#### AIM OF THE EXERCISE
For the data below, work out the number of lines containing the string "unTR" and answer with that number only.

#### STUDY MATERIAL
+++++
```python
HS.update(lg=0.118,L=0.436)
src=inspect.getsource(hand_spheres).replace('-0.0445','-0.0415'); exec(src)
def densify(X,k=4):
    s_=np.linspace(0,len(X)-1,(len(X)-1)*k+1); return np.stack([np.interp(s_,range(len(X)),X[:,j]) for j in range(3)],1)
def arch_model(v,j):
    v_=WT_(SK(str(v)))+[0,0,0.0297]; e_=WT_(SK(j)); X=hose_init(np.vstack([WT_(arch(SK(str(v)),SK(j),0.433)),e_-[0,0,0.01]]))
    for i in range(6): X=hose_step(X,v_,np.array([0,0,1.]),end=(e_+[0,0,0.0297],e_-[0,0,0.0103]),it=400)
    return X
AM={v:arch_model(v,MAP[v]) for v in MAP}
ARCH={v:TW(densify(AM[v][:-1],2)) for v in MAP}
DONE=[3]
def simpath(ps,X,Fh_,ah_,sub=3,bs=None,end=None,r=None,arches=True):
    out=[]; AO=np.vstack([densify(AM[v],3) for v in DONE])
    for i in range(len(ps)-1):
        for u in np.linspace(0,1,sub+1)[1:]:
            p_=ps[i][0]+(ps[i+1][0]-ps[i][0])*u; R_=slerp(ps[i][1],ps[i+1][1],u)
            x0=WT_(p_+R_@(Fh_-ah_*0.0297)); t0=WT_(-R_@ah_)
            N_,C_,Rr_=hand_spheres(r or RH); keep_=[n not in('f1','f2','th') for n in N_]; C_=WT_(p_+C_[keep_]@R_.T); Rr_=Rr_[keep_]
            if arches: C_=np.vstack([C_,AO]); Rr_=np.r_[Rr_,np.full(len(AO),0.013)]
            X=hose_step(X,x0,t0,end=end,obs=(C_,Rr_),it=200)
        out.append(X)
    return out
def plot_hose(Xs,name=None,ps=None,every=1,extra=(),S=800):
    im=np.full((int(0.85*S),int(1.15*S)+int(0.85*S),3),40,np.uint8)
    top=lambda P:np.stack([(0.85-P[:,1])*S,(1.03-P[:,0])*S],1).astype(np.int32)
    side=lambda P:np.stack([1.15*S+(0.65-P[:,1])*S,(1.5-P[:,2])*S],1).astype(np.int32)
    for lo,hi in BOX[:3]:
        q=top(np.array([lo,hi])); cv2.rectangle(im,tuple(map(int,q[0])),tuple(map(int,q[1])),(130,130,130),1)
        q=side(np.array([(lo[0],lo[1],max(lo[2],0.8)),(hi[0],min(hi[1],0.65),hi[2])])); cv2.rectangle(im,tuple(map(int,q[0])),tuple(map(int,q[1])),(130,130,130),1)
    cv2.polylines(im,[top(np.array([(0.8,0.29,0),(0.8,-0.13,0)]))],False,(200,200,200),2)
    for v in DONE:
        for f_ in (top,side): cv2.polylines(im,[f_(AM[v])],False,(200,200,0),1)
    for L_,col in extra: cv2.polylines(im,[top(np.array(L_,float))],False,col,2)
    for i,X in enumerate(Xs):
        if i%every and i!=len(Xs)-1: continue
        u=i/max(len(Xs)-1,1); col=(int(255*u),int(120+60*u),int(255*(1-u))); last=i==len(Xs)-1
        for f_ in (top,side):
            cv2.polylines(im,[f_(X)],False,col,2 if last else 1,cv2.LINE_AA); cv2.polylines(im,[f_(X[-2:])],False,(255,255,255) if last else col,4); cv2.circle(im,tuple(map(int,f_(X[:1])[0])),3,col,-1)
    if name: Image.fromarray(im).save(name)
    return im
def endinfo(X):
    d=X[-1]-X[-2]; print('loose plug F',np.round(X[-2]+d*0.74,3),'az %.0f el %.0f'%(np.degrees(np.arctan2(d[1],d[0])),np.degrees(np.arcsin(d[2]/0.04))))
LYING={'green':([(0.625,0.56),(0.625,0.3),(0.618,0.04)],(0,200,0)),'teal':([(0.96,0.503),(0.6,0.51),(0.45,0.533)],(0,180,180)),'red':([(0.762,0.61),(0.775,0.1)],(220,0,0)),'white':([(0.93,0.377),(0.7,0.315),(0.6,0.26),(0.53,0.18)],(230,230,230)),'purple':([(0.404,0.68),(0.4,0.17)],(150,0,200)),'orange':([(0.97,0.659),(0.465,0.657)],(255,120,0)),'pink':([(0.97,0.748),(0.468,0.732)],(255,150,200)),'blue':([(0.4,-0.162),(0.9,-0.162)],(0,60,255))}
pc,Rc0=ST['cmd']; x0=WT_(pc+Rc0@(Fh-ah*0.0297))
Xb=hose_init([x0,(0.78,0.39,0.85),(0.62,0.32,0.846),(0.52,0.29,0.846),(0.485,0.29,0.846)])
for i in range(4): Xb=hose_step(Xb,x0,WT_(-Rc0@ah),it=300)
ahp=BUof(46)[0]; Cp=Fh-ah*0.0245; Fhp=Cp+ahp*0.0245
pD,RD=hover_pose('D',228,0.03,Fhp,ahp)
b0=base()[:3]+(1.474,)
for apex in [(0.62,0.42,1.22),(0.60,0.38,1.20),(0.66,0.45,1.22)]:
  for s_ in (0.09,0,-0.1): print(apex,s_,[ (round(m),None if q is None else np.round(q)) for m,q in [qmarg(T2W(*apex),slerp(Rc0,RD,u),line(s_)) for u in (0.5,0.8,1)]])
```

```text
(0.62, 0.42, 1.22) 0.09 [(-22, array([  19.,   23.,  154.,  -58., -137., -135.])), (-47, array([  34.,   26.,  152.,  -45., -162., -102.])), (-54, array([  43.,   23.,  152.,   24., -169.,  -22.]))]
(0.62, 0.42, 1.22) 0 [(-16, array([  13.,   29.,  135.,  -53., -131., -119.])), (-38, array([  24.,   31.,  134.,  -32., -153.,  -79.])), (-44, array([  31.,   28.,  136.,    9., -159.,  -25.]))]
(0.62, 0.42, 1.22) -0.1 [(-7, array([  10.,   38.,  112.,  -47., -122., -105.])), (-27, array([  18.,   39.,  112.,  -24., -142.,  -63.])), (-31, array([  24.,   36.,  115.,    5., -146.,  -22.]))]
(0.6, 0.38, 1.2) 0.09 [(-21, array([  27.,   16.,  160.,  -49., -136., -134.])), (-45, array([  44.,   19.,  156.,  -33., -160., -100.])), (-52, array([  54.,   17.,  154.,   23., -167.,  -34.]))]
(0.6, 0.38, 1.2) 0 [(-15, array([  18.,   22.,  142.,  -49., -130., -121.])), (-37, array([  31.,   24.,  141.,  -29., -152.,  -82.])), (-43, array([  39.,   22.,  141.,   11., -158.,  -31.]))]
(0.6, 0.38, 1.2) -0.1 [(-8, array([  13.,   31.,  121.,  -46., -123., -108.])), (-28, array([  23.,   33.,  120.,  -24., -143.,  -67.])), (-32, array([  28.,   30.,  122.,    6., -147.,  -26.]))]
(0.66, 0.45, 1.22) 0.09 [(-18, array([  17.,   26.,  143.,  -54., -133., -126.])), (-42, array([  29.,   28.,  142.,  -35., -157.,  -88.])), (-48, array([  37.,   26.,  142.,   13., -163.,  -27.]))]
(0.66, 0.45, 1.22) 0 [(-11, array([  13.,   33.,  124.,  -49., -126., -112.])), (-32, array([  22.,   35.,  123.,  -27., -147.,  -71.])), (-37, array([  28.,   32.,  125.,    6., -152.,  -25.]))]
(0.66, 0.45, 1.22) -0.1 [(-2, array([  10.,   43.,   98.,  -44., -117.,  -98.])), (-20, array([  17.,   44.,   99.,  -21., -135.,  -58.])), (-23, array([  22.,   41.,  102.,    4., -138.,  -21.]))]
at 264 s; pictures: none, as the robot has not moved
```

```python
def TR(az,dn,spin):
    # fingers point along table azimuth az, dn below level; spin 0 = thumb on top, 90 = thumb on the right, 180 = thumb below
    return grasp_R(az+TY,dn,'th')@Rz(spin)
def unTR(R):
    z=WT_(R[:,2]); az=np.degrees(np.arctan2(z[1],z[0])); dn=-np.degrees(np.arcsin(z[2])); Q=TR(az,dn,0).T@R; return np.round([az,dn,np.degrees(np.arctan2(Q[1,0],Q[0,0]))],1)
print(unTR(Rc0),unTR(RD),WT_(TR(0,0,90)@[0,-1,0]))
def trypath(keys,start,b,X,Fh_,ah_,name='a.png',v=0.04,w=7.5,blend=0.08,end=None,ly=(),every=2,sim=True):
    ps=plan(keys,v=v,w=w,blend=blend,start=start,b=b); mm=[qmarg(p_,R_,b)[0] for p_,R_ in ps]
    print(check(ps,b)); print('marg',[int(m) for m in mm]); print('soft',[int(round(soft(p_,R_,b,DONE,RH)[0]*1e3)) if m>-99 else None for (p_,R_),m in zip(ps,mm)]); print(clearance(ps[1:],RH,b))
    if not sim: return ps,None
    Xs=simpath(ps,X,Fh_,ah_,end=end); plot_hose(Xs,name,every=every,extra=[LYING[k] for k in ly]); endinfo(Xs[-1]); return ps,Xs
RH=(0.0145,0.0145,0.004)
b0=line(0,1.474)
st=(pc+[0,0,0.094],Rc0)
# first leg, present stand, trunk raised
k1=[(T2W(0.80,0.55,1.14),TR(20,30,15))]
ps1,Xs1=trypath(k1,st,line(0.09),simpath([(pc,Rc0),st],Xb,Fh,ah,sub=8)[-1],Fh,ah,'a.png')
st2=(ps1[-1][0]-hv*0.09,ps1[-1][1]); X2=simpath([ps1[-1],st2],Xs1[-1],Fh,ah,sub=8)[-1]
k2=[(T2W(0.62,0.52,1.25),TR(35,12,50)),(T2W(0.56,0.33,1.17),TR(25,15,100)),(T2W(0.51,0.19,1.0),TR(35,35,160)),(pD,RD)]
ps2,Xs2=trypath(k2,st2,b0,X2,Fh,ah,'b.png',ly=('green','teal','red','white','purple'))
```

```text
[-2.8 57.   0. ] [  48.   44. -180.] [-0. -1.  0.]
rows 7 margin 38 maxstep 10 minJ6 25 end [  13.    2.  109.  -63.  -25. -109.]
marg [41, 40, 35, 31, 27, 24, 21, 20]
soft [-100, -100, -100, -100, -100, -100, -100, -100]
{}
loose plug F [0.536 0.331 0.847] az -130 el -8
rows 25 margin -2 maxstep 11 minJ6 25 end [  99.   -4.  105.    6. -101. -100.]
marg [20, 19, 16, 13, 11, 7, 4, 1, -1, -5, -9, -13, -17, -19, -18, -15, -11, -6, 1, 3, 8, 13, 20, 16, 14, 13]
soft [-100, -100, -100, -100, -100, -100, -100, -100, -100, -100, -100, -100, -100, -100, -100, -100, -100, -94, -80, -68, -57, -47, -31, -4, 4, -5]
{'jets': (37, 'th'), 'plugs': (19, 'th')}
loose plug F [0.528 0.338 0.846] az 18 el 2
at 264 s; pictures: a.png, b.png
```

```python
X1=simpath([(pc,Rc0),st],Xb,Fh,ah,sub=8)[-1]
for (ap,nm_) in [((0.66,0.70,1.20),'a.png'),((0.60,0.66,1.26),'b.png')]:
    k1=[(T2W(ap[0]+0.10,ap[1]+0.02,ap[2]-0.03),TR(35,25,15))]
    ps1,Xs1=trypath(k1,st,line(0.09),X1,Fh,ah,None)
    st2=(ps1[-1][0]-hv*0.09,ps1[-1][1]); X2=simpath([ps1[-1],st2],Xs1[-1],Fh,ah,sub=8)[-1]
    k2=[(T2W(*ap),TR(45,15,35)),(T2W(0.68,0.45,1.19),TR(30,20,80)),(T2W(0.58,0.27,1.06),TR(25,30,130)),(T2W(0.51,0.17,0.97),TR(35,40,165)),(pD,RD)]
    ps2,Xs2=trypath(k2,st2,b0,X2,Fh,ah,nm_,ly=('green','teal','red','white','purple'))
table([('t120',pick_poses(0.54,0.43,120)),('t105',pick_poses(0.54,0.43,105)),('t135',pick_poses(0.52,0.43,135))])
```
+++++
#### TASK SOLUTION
2